Explicou que começar um processo com crianças de 4/5 anos até chegar a um jovem dos 19/20 anos simboliza uma “transformação imensa” se a aposta for de facto em processos que “mudam atitudes e comportamentos e criam valores”, em função da não discriminação da raça, etnias, sexo ou de qualquer factor que crie mais vantagens de uns em relação a outros.

“Nós temos vários desafios ainda (…) a nível da participação política, demos um passo importantíssimo. Afinal não há falta da disponibilidade das mulheres para fazerem parte de listas nas autárquicas ou nas legislativas”, referiu Correia e Silva, para quem no mercado do trabalho “a diferenciação positiva deve ser um factor importante” para uma “melhor integração”.

Exortou ainda para políticas de diferenciação positiva no âmbito da luta contra a pobreza e da autonomia das famílias pelo empoderamento, reconhecendo que no sector informal do País a maior parte das actividades é realizada pelas mulheres, mas que precisa ser alavancada a qualidade de remuneração, já que muitas delas vivem com o rendimento diário “muito baixo”.

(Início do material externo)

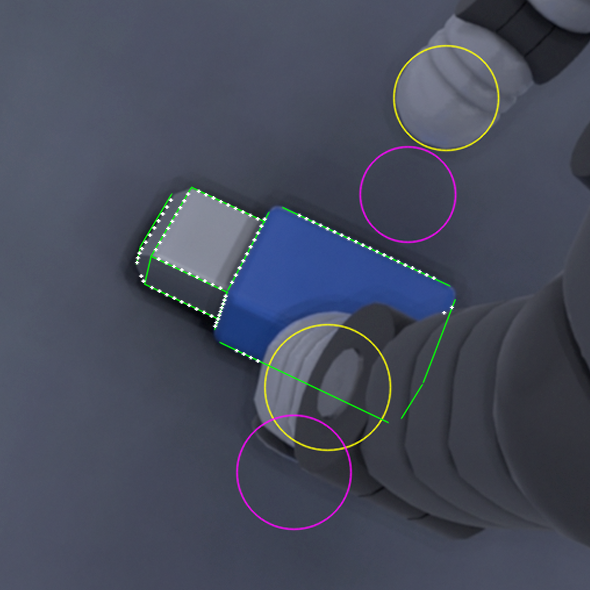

Enquanto isto, a coordenadora residente das Nações Unidas em Cabo Verde, Ana Graça, felicitou o Governo pela iniciativa do ICIEG e do Ministério da Educação, afiançando que “simboliza mais um passo notável na transversalização do género”.

Referiu a igualdade do género como “um direito humano fundamental e o alicerce” para a construção de um mundo “mais pacífico, próspero, sustentável e equitativo para todos”, intrinsecamente ligada ao direito à educação e cidadania de um povo.

Isto, elucidou,  para que todas as crianças e jovens possam contribuir para a implementação dos Objectivos do Desenvolvimento Sustentável, assegurando a educação inclusiva e equitativa para todos e o alcance da igualdade do género e o empoderamento de todas as mulheres e raparigas.